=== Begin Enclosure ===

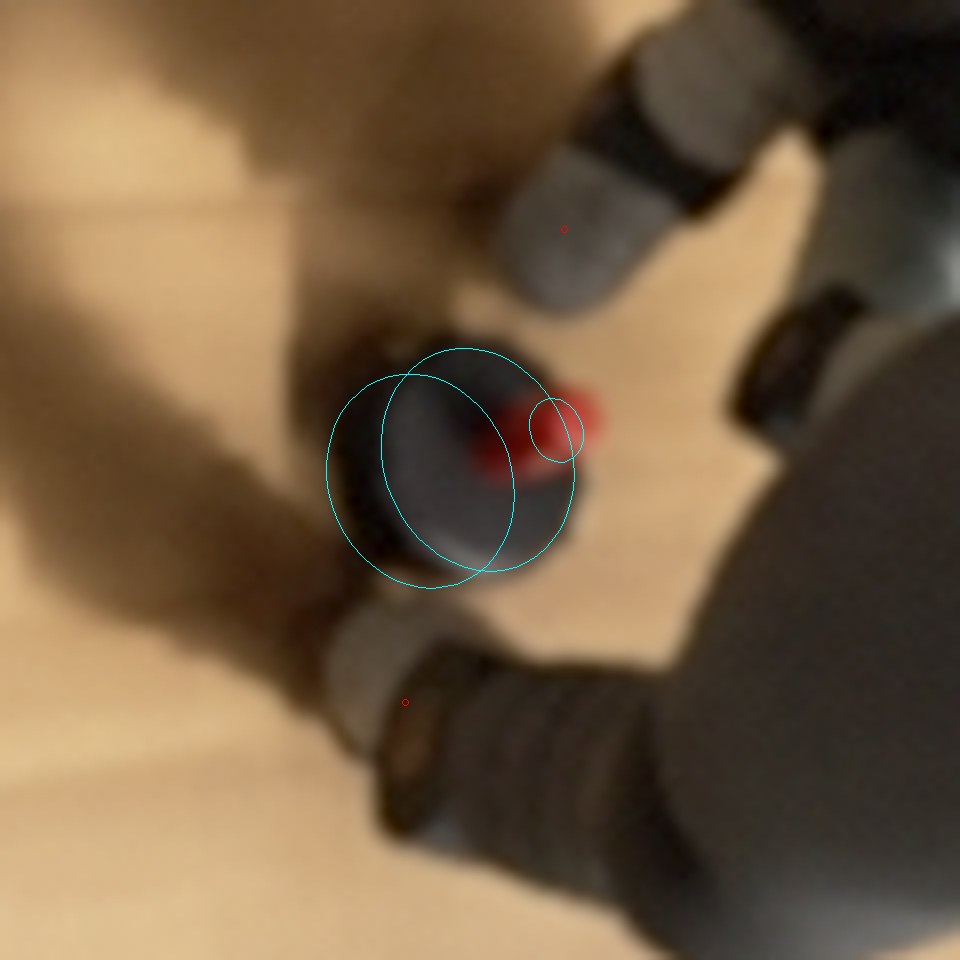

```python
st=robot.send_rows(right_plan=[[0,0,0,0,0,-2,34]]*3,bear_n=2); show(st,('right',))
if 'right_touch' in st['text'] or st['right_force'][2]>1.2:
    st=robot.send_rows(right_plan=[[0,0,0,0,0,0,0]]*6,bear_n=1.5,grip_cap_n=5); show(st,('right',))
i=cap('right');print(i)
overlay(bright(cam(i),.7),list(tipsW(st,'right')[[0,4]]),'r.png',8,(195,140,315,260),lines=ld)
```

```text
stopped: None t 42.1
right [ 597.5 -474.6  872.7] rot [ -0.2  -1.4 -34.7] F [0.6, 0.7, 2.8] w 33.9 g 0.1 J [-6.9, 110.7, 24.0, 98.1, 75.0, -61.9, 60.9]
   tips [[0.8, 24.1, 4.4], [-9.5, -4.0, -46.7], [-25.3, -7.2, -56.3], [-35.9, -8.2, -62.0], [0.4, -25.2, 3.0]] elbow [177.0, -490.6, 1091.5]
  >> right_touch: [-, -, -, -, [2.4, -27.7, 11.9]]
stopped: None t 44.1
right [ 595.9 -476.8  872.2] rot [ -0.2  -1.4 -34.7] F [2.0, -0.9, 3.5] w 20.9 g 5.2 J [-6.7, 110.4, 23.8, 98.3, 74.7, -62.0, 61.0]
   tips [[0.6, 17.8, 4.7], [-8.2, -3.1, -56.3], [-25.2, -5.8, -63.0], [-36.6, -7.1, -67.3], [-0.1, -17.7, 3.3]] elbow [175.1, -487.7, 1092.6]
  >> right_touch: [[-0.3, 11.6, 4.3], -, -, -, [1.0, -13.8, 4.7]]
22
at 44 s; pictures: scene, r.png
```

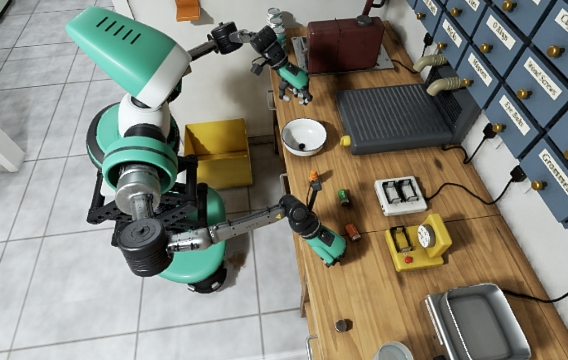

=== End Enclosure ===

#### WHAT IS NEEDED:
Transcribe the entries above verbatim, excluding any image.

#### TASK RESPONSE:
```python
st=robot.send_rows(right_plan=[[0,0,0,0,0,-2,34]]*3,bear_n=2); show(st,('right',))
if 'right_touch' in st['text'] or st['right_force'][2]>1.2:
    st=robot.send_rows(right_plan=[[0,0,0,0,0,0,0]]*6,bear_n=1.5,grip_cap_n=5); show(st,('right',))
i=cap('right');print(i)
overlay(bright(cam(i),.7),list(tipsW(st,'right')[[0,4]]),'r.png',8,(195,140,315,260),lines=ld)
```

```text
stopped: None t 42.1
right [ 597.5 -474.6  872.7] rot [ -0.2  -1.4 -34.7] F [0.6, 0.7, 2.8] w 33.9 g 0.1 J [-6.9, 110.7, 24.0, 98.1, 75.0, -61.9, 60.9]
   tips [[0.8, 24.1, 4.4], [-9.5, -4.0, -46.7], [-25.3, -7.2, -56.3], [-35.9, -8.2, -62.0], [0.4, -25.2, 3.0]] elbow [177.0, -490.6, 1091.5]
  >> right_touch: [-, -, -, -, [2.4, -27.7, 11.9]]
stopped: None t 44.1
right [ 595.9 -476.8  872.2] rot [ -0.2  -1.4 -34.7] F [2.0, -0.9, 3.5] w 20.9 g 5.2 J [-6.7, 110.4, 23.8, 98.3, 74.7, -62.0, 61.0]
   tips [[0.6, 17.8, 4.7], [-8.2, -3.1, -56.3], [-25.2, -5.8, -63.0], [-36.6, -7.1, -67.3], [-0.1, -17.7, 3.3]] elbow [175.1, -487.7, 1092.6]
  >> right_touch: [[-0.3, 11.6, 4.3], -, -, -, [1.0, -13.8, 4.7]]
22
at 44 s; pictures: scene, r.png
```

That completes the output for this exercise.